Per-Profile settings.json

One file that resists consolidation is settings.json itself. It cannot be symlinked across profiles because statusLine.command must differ — the work profile embeds CLAUDE_CONFIG_DIR=~/.claude-work since Claude Code doesn’t pass environment variables to statusline subprocesses.

The architecture is three copies:

  • Knowledge base SoT (global-claude-setup/settings.json) — the canonical reference
  • Personal profile (~/.claude/settings.json) — direct copy of the SoT
  • Work profile (~/.claude-work/settings.json) — copy with 2 differences:
    1. statusLine.command has the CLAUDE_CONFIG_DIR prefix
    2. enabledMcpjsonServers includes work-specific database connections

All other settings (env, permissions, hooks, plugins) are identical. When editing, update the SoT first, then sync to both profiles.

Watch out for junk accumulation. Interactive permission approvals (“Always allow”) store the exact command string as a permission entry — including multi-line bash scripts, entire code blocks, and auth tokens. My work profile accumulated ~160 entries (32KB) before cleanup.

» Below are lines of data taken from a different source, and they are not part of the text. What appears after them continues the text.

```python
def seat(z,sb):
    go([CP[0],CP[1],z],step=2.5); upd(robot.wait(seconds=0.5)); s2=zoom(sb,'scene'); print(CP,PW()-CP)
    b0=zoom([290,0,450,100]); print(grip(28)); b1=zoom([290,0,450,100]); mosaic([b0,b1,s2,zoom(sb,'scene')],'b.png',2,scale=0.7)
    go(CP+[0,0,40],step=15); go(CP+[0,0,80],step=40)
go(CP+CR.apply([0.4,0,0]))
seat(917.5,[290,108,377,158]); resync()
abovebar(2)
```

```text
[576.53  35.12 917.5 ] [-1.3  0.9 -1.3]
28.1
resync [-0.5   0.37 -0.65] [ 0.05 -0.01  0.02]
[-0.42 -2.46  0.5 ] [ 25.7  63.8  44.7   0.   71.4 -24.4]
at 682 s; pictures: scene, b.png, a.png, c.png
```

The Bash(*) catch-all prevents this by auto-approving before the interactive prompt fires.

Cross-Check Discipline

When creating shared instructions, cross-check all prompt files for personal references that won’t work for other developers:

  • Hardcoded absolute paths (/Users/username/...)
  • Personal usernames in assignee fields
  • References to gitignored scripts or folders
  • MCP tool references without “if configured” guard
  • Buffer location (~/dev/personal/3b/.claude/buffer.md)
  • Symlink documentation (docs/ pointing to personal paths)
  • User context sections (level, experience, role)

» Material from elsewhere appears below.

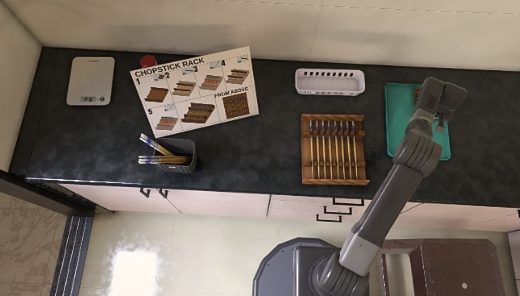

This checklist catches the leaks that guard comments alone can miss. Run through it before every PR that touches AI configuration files.

The Result

New developers clone the repo and get working Claude Code instructions immediately. Personal customizations stay private. The sync script prevents drift across AI tools. And the layer deduplication keeps token usage low by promoting shared principles to the global config.

The pattern scales to any number of projects and developers. The central SoT directory makes it easy to audit what’s shared vs. personal, and guard comments prevent accidental leaks at the point of authorship.